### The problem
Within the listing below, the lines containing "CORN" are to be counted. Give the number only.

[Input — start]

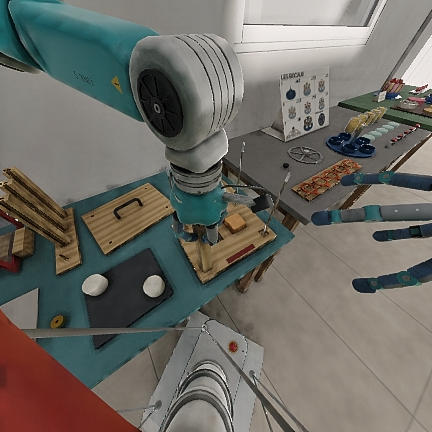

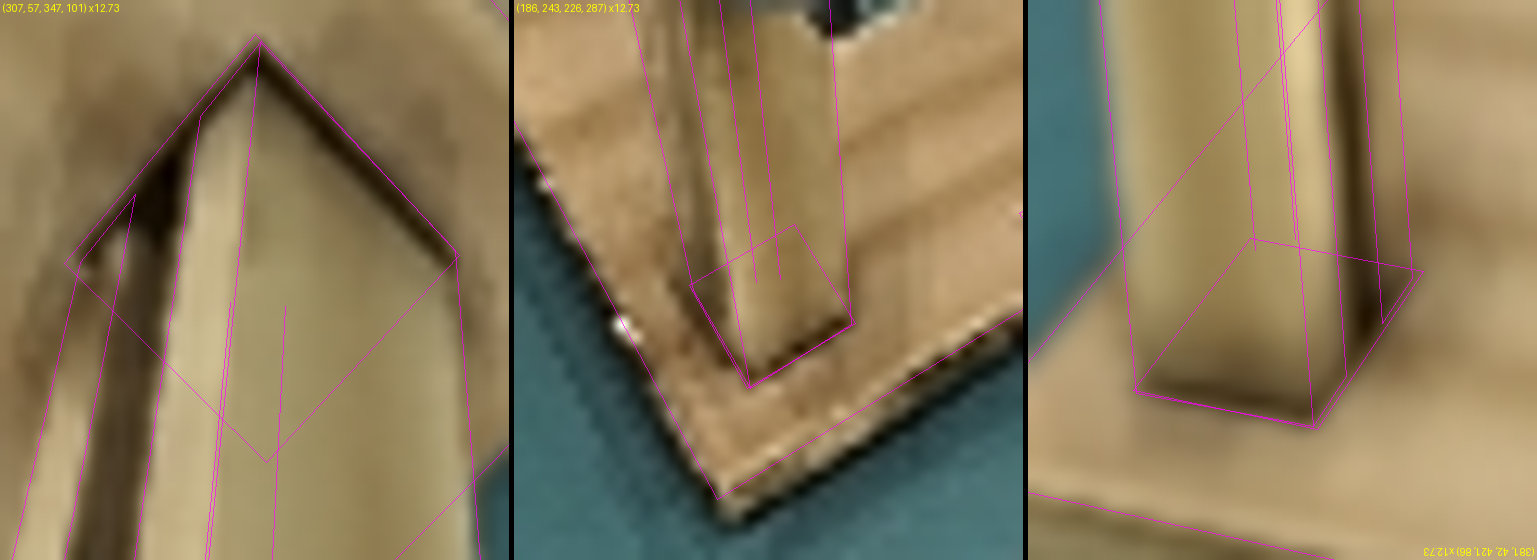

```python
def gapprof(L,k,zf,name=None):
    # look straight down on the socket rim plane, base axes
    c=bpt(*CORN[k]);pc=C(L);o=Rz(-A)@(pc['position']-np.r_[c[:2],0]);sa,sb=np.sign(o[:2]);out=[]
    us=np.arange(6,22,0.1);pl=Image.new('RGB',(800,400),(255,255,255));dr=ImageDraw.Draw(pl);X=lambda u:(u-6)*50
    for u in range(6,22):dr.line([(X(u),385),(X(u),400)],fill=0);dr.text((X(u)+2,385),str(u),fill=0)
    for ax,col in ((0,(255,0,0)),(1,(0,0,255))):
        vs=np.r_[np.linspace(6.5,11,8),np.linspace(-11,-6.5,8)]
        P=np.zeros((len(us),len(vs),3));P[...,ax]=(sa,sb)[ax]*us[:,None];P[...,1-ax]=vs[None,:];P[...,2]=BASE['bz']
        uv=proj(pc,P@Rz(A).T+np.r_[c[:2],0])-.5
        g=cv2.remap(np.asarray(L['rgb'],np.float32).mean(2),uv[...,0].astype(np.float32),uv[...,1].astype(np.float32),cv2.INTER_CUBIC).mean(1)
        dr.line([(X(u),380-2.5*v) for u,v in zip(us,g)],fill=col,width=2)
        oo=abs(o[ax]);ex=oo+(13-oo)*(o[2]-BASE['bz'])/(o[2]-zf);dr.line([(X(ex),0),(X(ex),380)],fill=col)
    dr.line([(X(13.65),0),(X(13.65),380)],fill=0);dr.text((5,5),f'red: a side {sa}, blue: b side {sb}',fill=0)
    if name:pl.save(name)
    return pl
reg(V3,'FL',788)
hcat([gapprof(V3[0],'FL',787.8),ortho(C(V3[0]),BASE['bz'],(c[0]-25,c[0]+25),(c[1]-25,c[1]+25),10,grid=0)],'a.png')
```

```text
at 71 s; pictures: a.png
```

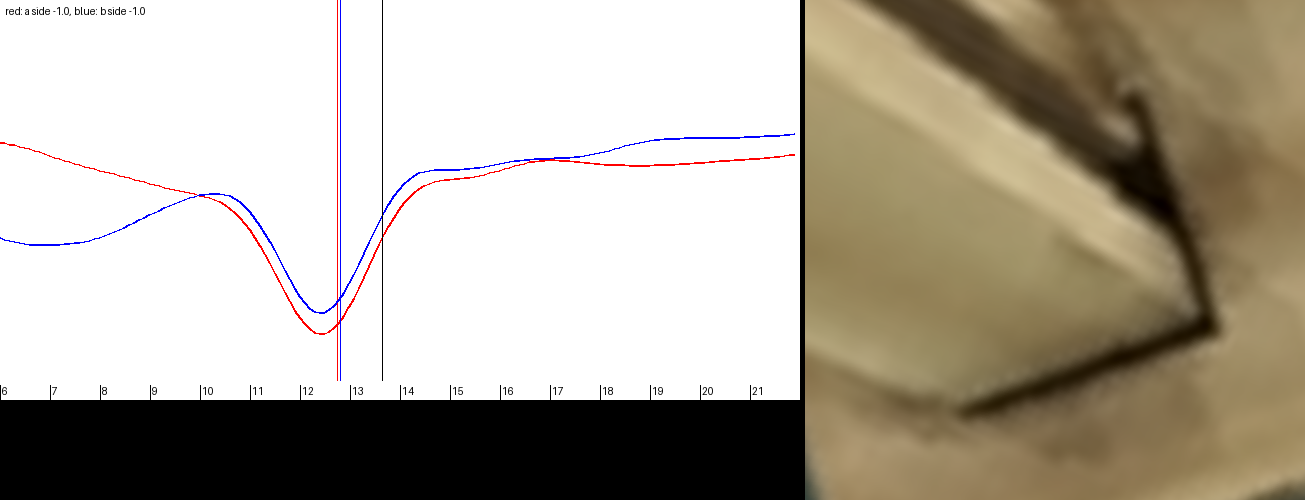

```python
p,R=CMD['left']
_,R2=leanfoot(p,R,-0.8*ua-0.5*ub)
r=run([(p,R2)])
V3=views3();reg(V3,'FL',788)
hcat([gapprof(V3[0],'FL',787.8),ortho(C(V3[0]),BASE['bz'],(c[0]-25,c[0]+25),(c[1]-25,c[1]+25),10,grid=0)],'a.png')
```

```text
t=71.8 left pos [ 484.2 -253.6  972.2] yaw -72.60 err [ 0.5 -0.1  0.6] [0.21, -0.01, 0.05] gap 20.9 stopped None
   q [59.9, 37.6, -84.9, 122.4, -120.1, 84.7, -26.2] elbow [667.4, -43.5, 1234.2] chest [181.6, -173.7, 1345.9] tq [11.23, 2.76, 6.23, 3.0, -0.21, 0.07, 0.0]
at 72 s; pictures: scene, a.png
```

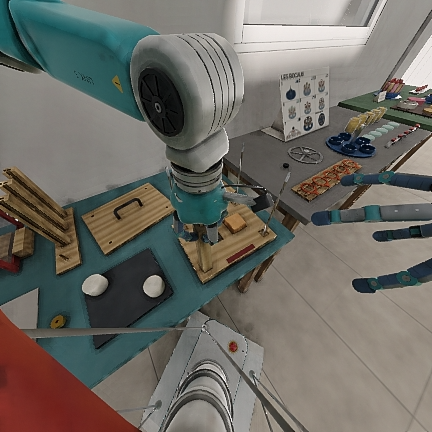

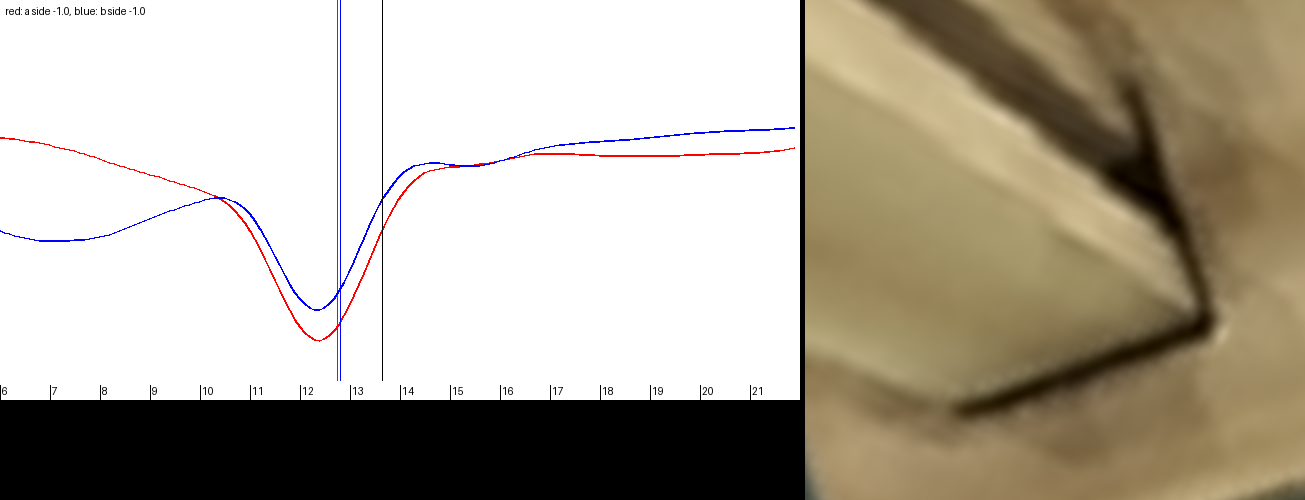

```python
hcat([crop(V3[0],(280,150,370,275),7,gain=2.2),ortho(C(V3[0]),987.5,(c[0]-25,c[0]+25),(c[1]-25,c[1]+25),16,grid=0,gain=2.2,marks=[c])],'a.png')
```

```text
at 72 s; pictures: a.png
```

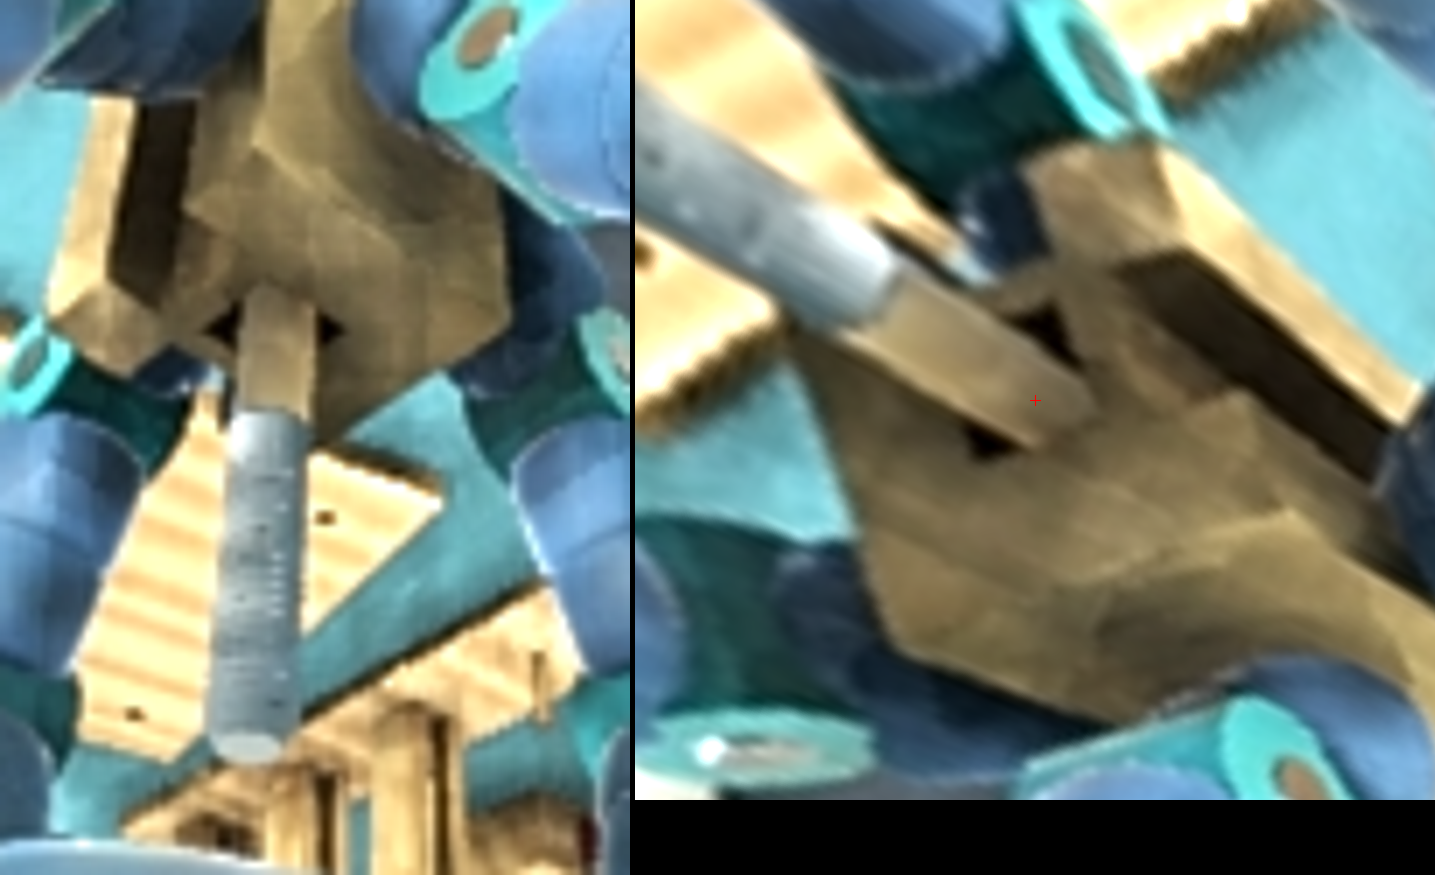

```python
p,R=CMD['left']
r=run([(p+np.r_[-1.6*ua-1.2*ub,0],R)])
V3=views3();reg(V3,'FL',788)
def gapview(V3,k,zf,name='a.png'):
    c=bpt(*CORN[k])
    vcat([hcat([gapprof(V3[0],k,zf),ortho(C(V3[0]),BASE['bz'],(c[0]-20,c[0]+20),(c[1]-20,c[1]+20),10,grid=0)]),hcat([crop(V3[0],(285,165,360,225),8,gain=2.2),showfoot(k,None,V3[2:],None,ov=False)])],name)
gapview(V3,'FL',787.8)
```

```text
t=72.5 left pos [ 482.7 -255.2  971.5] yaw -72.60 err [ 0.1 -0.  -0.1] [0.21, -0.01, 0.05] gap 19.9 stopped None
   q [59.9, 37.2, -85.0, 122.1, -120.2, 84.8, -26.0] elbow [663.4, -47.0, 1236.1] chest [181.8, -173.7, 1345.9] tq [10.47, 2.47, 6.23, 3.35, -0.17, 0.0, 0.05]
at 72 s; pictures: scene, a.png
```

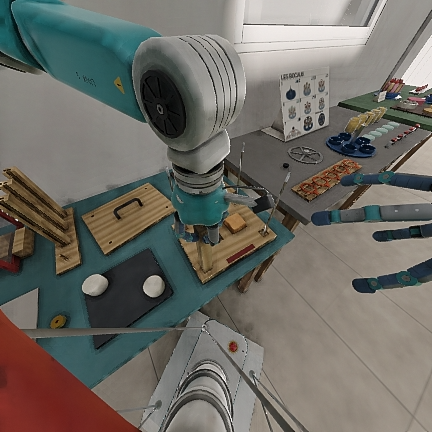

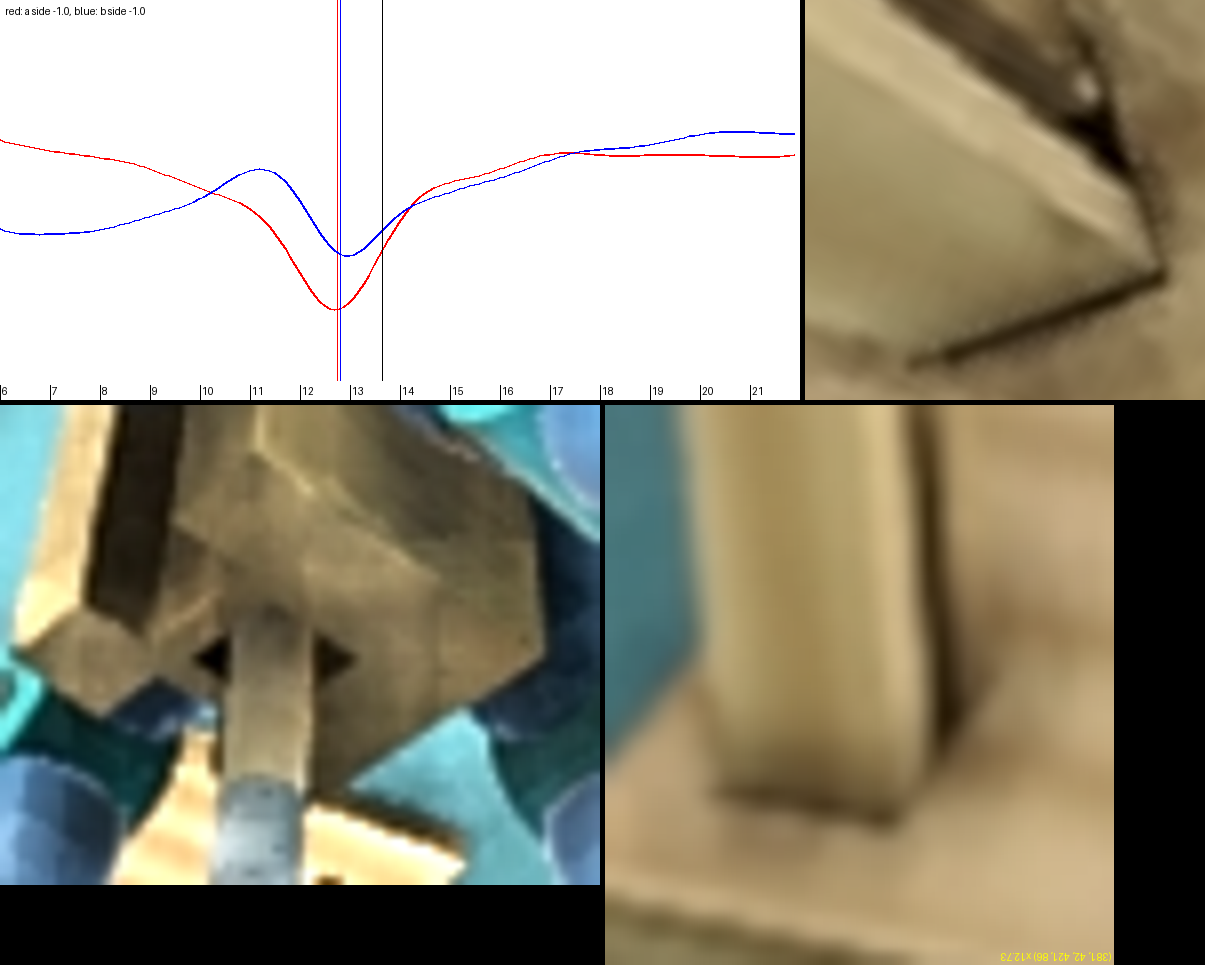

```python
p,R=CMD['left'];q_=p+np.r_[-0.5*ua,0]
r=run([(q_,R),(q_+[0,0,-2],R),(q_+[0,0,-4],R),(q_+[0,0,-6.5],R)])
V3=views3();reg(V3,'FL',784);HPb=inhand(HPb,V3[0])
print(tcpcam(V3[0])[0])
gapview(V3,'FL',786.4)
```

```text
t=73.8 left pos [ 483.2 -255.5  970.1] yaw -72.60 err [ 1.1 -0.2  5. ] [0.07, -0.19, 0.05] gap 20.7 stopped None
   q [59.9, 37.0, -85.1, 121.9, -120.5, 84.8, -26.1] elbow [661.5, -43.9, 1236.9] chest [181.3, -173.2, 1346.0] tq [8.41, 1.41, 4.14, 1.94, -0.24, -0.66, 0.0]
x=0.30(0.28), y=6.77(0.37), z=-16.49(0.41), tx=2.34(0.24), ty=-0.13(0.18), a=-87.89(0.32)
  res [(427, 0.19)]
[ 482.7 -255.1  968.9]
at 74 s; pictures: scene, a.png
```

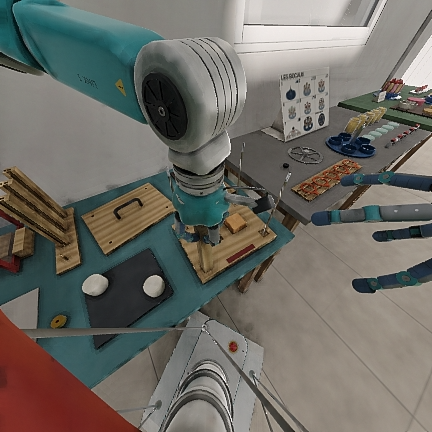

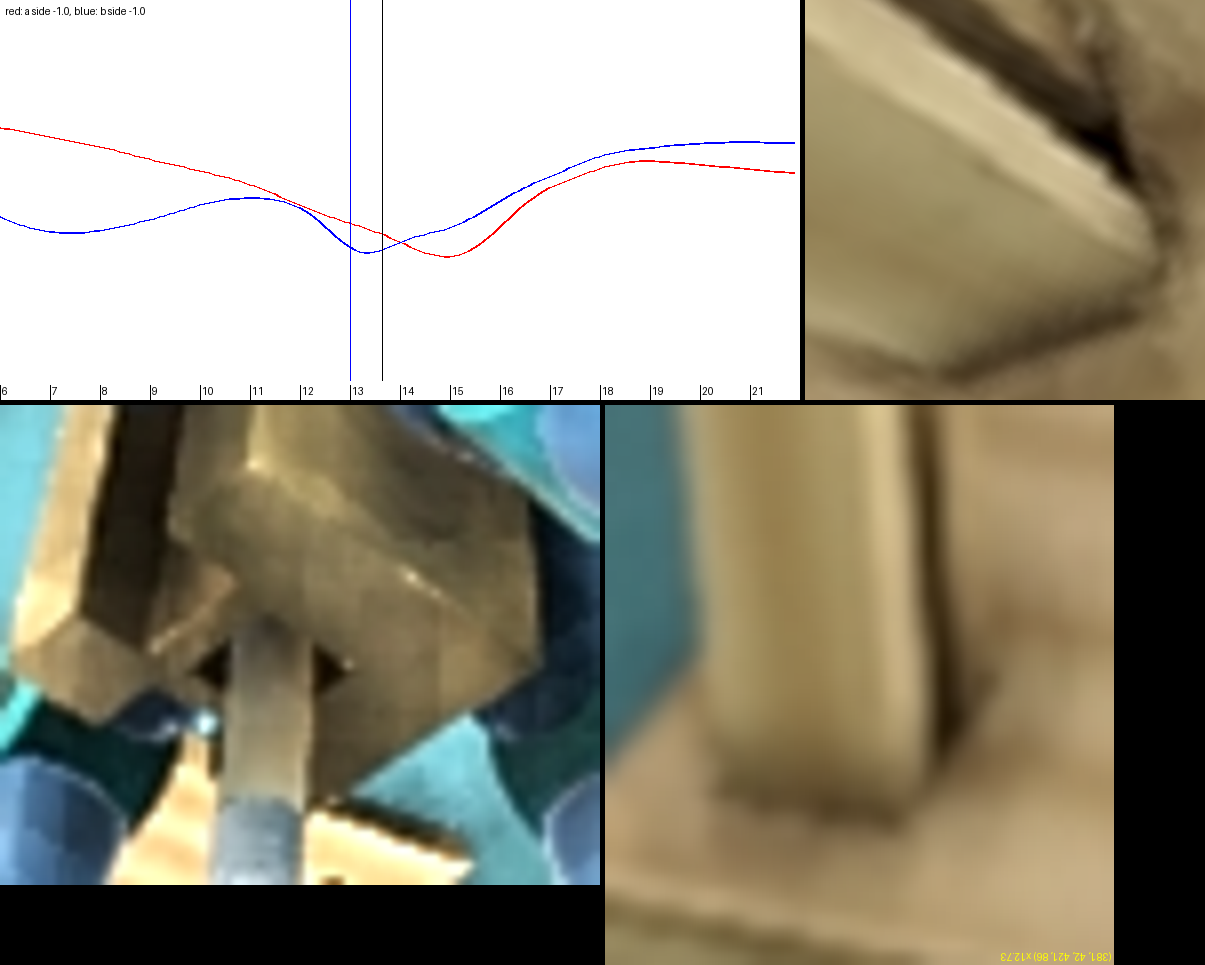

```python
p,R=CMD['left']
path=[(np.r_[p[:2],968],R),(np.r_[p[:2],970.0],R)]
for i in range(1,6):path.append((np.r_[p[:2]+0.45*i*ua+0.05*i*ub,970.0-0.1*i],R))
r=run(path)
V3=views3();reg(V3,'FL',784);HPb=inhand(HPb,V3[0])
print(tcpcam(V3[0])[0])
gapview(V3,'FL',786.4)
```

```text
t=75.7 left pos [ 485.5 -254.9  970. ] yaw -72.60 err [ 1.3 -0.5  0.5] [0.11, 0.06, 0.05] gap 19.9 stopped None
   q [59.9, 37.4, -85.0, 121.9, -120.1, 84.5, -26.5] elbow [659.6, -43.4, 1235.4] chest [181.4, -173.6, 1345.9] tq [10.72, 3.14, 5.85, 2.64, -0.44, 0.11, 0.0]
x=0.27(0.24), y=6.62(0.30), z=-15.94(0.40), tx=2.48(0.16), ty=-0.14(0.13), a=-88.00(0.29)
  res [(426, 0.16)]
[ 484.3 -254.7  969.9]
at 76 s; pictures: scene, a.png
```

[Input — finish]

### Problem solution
2